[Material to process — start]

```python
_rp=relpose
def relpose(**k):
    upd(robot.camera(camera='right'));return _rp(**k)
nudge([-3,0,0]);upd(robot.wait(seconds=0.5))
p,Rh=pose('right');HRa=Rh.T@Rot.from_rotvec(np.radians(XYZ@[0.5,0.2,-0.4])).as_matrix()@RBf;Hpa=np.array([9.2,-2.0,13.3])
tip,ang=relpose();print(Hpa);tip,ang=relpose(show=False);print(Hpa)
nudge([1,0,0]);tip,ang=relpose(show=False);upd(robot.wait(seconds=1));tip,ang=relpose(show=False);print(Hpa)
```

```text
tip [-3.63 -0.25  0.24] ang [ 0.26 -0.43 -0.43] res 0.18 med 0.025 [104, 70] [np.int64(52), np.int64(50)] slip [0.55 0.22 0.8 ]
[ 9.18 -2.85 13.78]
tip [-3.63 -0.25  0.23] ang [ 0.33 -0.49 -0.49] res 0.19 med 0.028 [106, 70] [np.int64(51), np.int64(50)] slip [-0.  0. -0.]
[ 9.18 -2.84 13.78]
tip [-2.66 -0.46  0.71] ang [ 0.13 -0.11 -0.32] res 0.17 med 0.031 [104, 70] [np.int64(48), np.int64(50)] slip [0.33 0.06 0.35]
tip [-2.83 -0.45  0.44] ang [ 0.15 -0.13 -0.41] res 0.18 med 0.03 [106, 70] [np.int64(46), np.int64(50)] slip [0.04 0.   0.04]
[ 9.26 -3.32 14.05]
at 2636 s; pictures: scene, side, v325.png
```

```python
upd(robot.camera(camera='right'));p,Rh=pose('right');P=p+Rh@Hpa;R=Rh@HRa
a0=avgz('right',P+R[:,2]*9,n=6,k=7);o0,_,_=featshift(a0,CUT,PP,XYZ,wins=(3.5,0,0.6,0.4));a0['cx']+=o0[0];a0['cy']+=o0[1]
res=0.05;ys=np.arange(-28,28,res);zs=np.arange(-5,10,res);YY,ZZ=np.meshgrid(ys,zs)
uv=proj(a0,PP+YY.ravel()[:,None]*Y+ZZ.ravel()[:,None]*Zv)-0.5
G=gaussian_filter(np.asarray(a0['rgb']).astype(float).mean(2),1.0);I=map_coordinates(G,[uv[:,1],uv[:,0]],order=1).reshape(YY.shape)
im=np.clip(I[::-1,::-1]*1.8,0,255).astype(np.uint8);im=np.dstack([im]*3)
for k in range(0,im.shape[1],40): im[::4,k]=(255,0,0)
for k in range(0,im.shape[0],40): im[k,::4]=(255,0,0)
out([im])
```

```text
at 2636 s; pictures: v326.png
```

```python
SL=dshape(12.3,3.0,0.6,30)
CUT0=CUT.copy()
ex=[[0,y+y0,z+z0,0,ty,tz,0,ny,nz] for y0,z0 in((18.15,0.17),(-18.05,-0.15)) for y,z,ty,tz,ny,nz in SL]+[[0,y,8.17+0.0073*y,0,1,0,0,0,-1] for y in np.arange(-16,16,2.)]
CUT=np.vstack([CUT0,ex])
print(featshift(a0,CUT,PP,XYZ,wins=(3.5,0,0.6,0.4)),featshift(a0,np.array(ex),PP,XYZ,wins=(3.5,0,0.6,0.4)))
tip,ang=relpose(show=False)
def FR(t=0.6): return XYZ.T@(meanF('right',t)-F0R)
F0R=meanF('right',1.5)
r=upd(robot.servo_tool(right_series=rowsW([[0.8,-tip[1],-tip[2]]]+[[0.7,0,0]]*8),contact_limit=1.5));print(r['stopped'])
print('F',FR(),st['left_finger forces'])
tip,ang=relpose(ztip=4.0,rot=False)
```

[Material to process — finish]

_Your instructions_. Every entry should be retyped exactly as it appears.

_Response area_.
```python
_rp=relpose
def relpose(**k):
    upd(robot.camera(camera='right'));return _rp(**k)
nudge([-3,0,0]);upd(robot.wait(seconds=0.5))
p,Rh=pose('right');HRa=Rh.T@Rot.from_rotvec(np.radians(XYZ@[0.5,0.2,-0.4])).as_matrix()@RBf;Hpa=np.array([9.2,-2.0,13.3])
tip,ang=relpose();print(Hpa);tip,ang=relpose(show=False);print(Hpa)
nudge([1,0,0]);tip,ang=relpose(show=False);upd(robot.wait(seconds=1));tip,ang=relpose(show=False);print(Hpa)
```

```text
tip [-3.63 -0.25  0.24] ang [ 0.26 -0.43 -0.43] res 0.18 med 0.025 [104, 70] [np.int64(52), np.int64(50)] slip [0.55 0.22 0.8 ]
[ 9.18 -2.85 13.78]
tip [-3.63 -0.25  0.23] ang [ 0.33 -0.49 -0.49] res 0.19 med 0.028 [106, 70] [np.int64(51), np.int64(50)] slip [-0.  0. -0.]
[ 9.18 -2.84 13.78]
tip [-2.66 -0.46  0.71] ang [ 0.13 -0.11 -0.32] res 0.17 med 0.031 [104, 70] [np.int64(48), np.int64(50)] slip [0.33 0.06 0.35]
tip [-2.83 -0.45  0.44] ang [ 0.15 -0.13 -0.41] res 0.18 med 0.03 [106, 70] [np.int64(46), np.int64(50)] slip [0.04 0.   0.04]
[ 9.26 -3.32 14.05]
at 2636 s; pictures: scene, side, v325.png
```

```python
upd(robot.camera(camera='right'));p,Rh=pose('right');P=p+Rh@Hpa;R=Rh@HRa
a0=avgz('right',P+R[:,2]*9,n=6,k=7);o0,_,_=featshift(a0,CUT,PP,XYZ,wins=(3.5,0,0.6,0.4));a0['cx']+=o0[0];a0['cy']+=o0[1]
res=0.05;ys=np.arange(-28,28,res);zs=np.arange(-5,10,res);YY,ZZ=np.meshgrid(ys,zs)
uv=proj(a0,PP+YY.ravel()[:,None]*Y+ZZ.ravel()[:,None]*Zv)-0.5
G=gaussian_filter(np.asarray(a0['rgb']).astype(float).mean(2),1.0);I=map_coordinates(G,[uv[:,1],uv[:,0]],order=1).reshape(YY.shape)
im=np.clip(I[::-1,::-1]*1.8,0,255).astype(np.uint8);im=np.dstack([im]*3)
for k in range(0,im.shape[1],40): im[::4,k]=(255,0,0)
for k in range(0,im.shape[0],40): im[k,::4]=(255,0,0)
out([im])
```

```text
at 2636 s; pictures: v326.png
```

```python
SL=dshape(12.3,3.0,0.6,30)
CUT0=CUT.copy()
ex=[[0,y+y0,z+z0,0,ty,tz,0,ny,nz] for y0,z0 in((18.15,0.17),(-18.05,-0.15)) for y,z,ty,tz,ny,nz in SL]+[[0,y,8.17+0.0073*y,0,1,0,0,0,-1] for y in np.arange(-16,16,2.)]
CUT=np.vstack([CUT0,ex])
print(featshift(a0,CUT,PP,XYZ,wins=(3.5,0,0.6,0.4)),featshift(a0,np.array(ex),PP,XYZ,wins=(3.5,0,0.6,0.4)))
tip,ang=relpose(show=False)
def FR(t=0.6): return XYZ.T@(meanF('right',t)-F0R)
F0R=meanF('right',1.5)
r=upd(robot.servo_tool(right_series=rowsW([[0.8,-tip[1],-tip[2]]]+[[0.7,0,0]]*8),contact_limit=1.5));print(r['stopped'])
print('F',FR(),st['left_finger forces'])
tip,ang=relpose(ztip=4.0,rot=False)
```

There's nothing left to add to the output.